Меня душит гнев, но она еще не закончила.
– И я бы сделала это и даже больше, если бы знала, что между приемами лекарств, больничными процедурами, физиотерапией и очисткой легких у него будет жизнь, которая этого стоит.
Зал затаил дыхание. Взглянув на судью, Пипа добавляет:
– Но я в это не верю.
Я потираю затылок, опускаю голову и морщу лоб, словно это может заглушить шум в моей голове и стереть картины, нарисованные Пипой. Я ведь тоже там был.
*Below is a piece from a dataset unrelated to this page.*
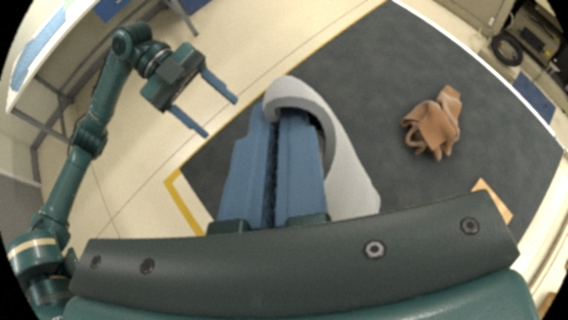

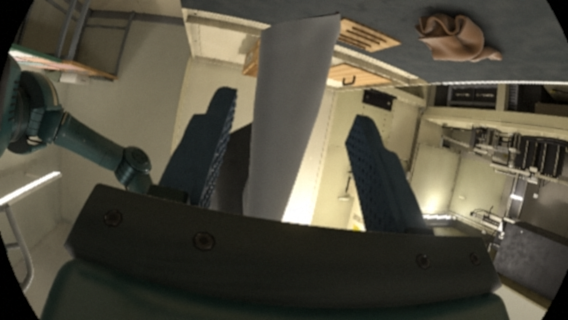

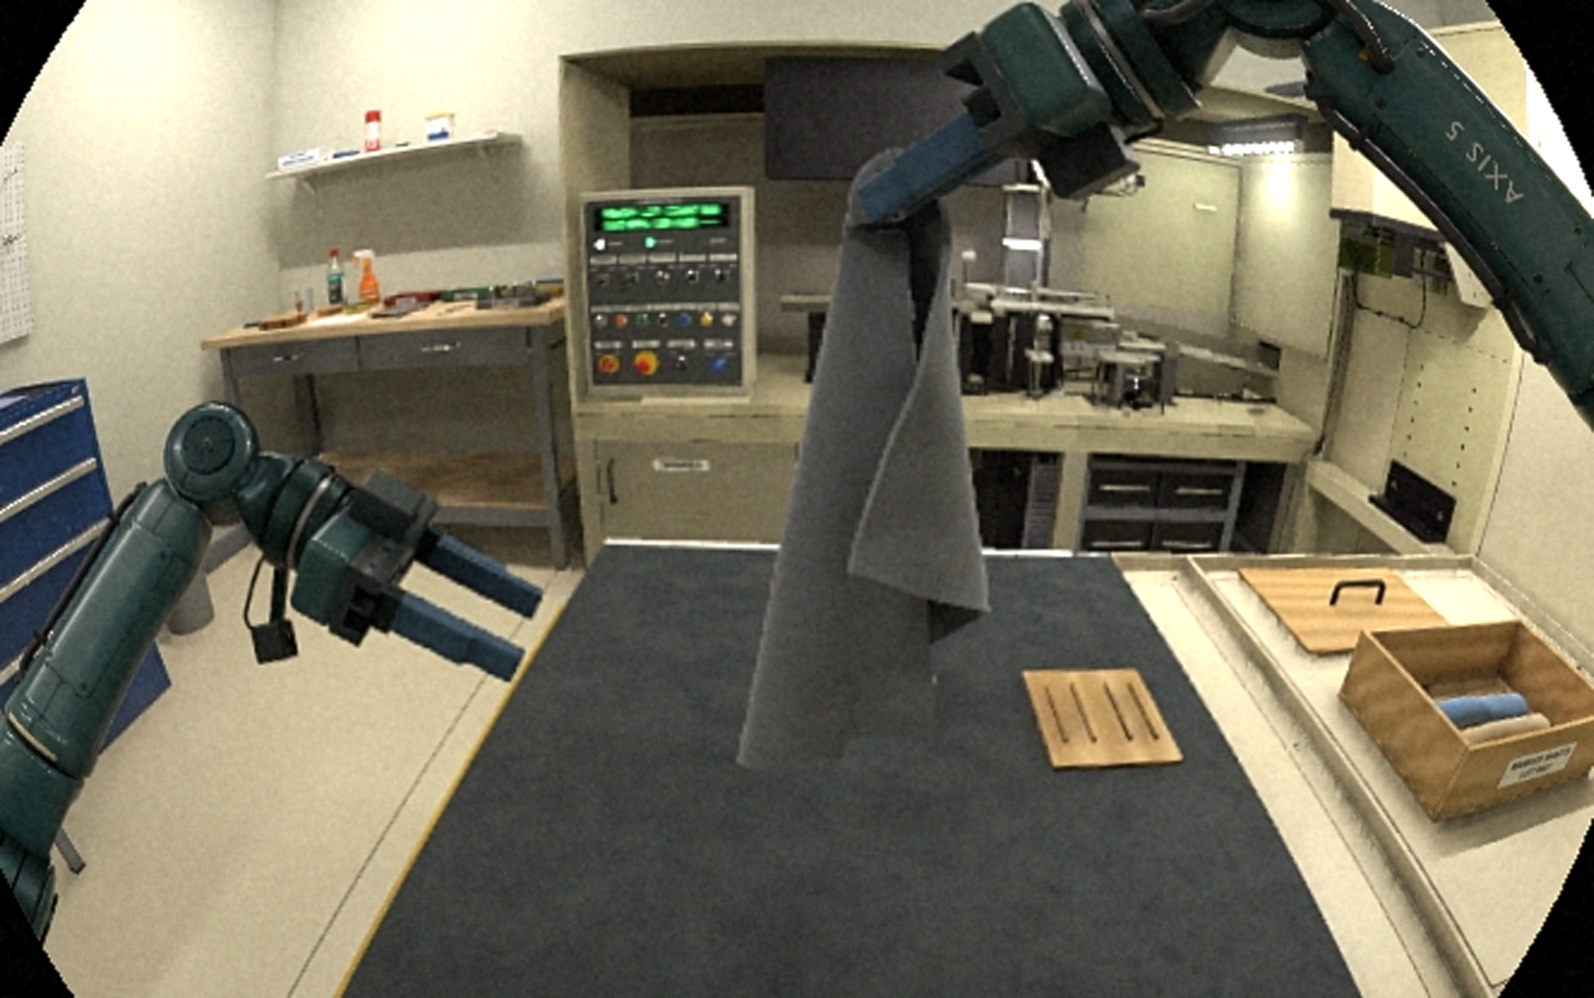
Видел все это, помогал с физиотерапией, но… Когда я неделями пропадал на работе, Пипа проводила все свои дни в больнице с Диланом. Мы сделали свой выбор, исходя из разного опыта, опираясь на непохожие реалии. Поэтому нам так трудно понять друг друга.
– Миссис Адамс, вы понимаете, что, если суд вас поддержит, ваш сын умрет?
– Да.
Коротко и ясно, но как мучительно.
Адвокат уже собирается сесть, но Пипа продолжает говорить:
– Пусть все поймут, что я
Запнувшись, она тихо, словно из последних сил, произносит:
– В этом вся разница.
Я думаю о моем собственном выступлении, тщательно подготовленном Лаурой Кинг. «Вы должны донести до суда, почему именно вы возражаете против решения врачей». Вспоминаю весь тот солидный арсенал аргументов в пользу сохранения жизни Дилану, что нам удалось собрать. Перед глазами всплывают образы, столь эмоционально обрисованные Пипой. И в мою душу закрадываются сомнения.
– Все свидетельства были в пользу просителя, – говорит мне Лаура во время перерыва.
Отхлебнув кофе из местного буфета, она делает гримасу.
– Их главная цель – заставить вас сомневаться. Но после выступления наших свидетелей вы почувствуете себя гораздо увереннее.
Так и происходит.
Наш первый свидетель – доктор Ганс Шульц. У него темные волосы и круглые очки, делающие его похожим на сову. Его осанка настолько безупречна, что, когда он пришел в больницу, я почти ждал, что он начнет по-военному щелкать каблуками. Он был вторым независимым врачом, которого нашла Лаура.
– К сожалению, я не смогу выступить на вашей стороне, – заявил первый. Французский педиатр в костюме от Пола Смита.
Его заключение было кратким и столь похожим на заключение доктора Халили, словно они были написаны ими совместно. «Вероятность осмысленной жизни полностью исключена». Таков был его безжалостный вердикт.
– Я провел с пациентом достаточно времени и заметил, что его зрачки реагируют на свет, а когда я говорил, он поворачивал ко мне голову, – на безукоризненном английском сообщает доктор Шульц суду.